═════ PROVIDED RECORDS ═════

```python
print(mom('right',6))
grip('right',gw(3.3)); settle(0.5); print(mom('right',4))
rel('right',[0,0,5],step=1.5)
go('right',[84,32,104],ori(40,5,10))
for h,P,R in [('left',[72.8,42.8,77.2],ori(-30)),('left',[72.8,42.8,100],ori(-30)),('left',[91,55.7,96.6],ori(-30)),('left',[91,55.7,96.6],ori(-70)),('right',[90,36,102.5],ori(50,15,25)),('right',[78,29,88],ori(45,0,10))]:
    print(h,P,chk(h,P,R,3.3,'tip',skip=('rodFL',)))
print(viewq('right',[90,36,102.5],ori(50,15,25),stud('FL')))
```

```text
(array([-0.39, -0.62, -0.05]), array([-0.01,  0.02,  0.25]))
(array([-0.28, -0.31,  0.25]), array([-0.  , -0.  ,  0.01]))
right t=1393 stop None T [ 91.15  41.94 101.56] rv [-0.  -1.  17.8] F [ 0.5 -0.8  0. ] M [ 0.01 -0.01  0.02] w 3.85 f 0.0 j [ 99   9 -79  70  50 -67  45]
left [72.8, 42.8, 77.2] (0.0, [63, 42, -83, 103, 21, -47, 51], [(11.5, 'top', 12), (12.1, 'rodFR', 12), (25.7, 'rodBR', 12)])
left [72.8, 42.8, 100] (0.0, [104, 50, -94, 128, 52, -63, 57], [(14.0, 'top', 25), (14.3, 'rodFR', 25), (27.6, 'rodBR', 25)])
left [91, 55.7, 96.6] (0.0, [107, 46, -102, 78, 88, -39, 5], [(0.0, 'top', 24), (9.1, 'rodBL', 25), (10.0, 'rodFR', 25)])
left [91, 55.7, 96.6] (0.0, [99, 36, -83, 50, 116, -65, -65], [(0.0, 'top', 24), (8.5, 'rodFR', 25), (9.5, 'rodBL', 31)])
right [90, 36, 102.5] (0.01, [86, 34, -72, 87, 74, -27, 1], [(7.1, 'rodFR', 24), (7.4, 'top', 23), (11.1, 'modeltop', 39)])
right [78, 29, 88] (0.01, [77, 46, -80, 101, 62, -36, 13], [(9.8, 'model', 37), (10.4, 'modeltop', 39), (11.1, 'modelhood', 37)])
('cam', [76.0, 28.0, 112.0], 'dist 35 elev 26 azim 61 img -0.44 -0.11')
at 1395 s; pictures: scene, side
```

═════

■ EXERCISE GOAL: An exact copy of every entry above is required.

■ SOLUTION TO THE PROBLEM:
```python
print(mom('right',6))
grip('right',gw(3.3)); settle(0.5); print(mom('right',4))
rel('right',[0,0,5],step=1.5)
go('right',[84,32,104],ori(40,5,10))
for h,P,R in [('left',[72.8,42.8,77.2],ori(-30)),('left',[72.8,42.8,100],ori(-30)),('left',[91,55.7,96.6],ori(-30)),('left',[91,55.7,96.6],ori(-70)),('right',[90,36,102.5],ori(50,15,25)),('right',[78,29,88],ori(45,0,10))]:
    print(h,P,chk(h,P,R,3.3,'tip',skip=('rodFL',)))
print(viewq('right',[90,36,102.5],ori(50,15,25),stud('FL')))
```

```text
(array([-0.39, -0.62, -0.05]), array([-0.01,  0.02,  0.25]))
(array([-0.28, -0.31,  0.25]), array([-0.  , -0.  ,  0.01]))
right t=1393 stop None T [ 91.15  41.94 101.56] rv [-0.  -1.  17.8] F [ 0.5 -0.8  0. ] M [ 0.01 -0.01  0.02] w 3.85 f 0.0 j [ 99   9 -79  70  50 -67  45]
left [72.8, 42.8, 77.2] (0.0, [63, 42, -83, 103, 21, -47, 51], [(11.5, 'top', 12), (12.1, 'rodFR', 12), (25.7, 'rodBR', 12)])
left [72.8, 42.8, 100] (0.0, [104, 50, -94, 128, 52, -63, 57], [(14.0, 'top', 25), (14.3, 'rodFR', 25), (27.6, 'rodBR', 25)])
left [91, 55.7, 96.6] (0.0, [107, 46, -102, 78, 88, -39, 5], [(0.0, 'top', 24), (9.1, 'rodBL', 25), (10.0, 'rodFR', 25)])
left [91, 55.7, 96.6] (0.0, [99, 36, -83, 50, 116, -65, -65], [(0.0, 'top', 24), (8.5, 'rodFR', 25), (9.5, 'rodBL', 31)])
right [90, 36, 102.5] (0.01, [86, 34, -72, 87, 74, -27, 1], [(7.1, 'rodFR', 24), (7.4, 'top', 23), (11.1, 'modeltop', 39)])
right [78, 29, 88] (0.01, [77, 46, -80, 101, 62, -36, 13], [(9.8, 'model', 37), (10.4, 'modeltop', 39), (11.1, 'modelhood', 37)])
('cam', [76.0, 28.0, 112.0], 'dist 35 elev 26 azim 61 img -0.44 -0.11')
at 1395 s; pictures: scene, side
```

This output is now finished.